Introduction: Drug repurposing is a key strategy in the development of therapies for patients with rare diseases and high unmet medical needs. The International Consortium SIMPATHIC aims to accelerate drug repurposing for rare neurological, neurometabolic, and neuromuscular disorders (neuro-RD’s) by ‘exploiting SIMilarities in clinical and molecular PAThology’. Moving away from the one-drug-one-disease paradigm, we aim to repurpose existing drugs in neuro-RD’s by targeting shared pathomechanisms and clinical manifestations. In a basket trial, treatment effectiveness can be tested in multiple diseases simultaneously and consequently larger patient populations. Based on high-throughput compound screening and disease model systems, sildenafil citrate was identified as a candidate to be tested clinically in multiple neuro-RD's.
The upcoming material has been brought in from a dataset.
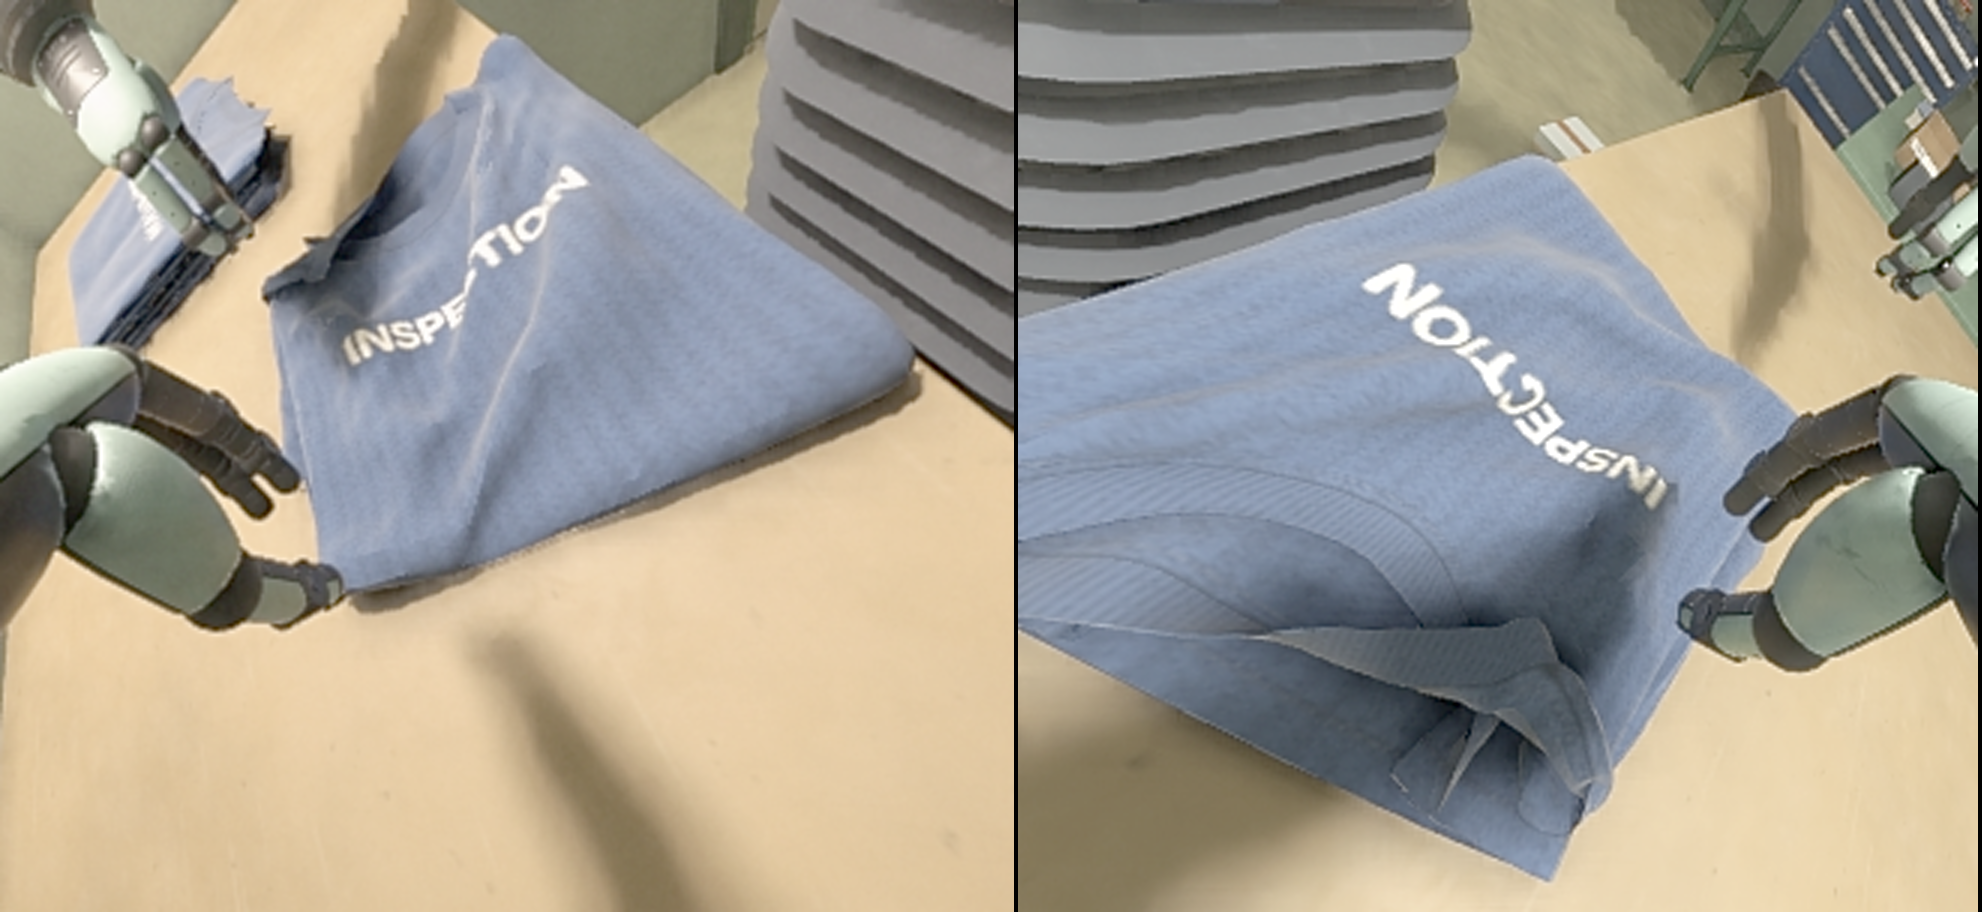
Method: To ensure a solid trial framework, we collaborate with clinicians, translational researchers, regulatory agencies, and patients(representatives). The efficacy and safety of sildenafil citrate will be investigated in a multi-center, randomized, placebo-controlled, crossover basket trial. A master protocol was designed for the basket trial. After sufficient (pre)clinical evidence was provided and reviewed by disease experts, eligible disorders were selected to be included as substudies. Outcome measure hierarchy was determined through consensus by disease experts, researchers, and patient representatives.
Discussion: A basket trial design proposes an efficient route for evidence-based drug repurposing in rare diseases, which accelerates the route to market authorization and patient access. Moreover, the innovative trial design allows generation of high level of evidence on treatment efficacy in small patient populations, which often miss out on treatments due to limited trial opportunities.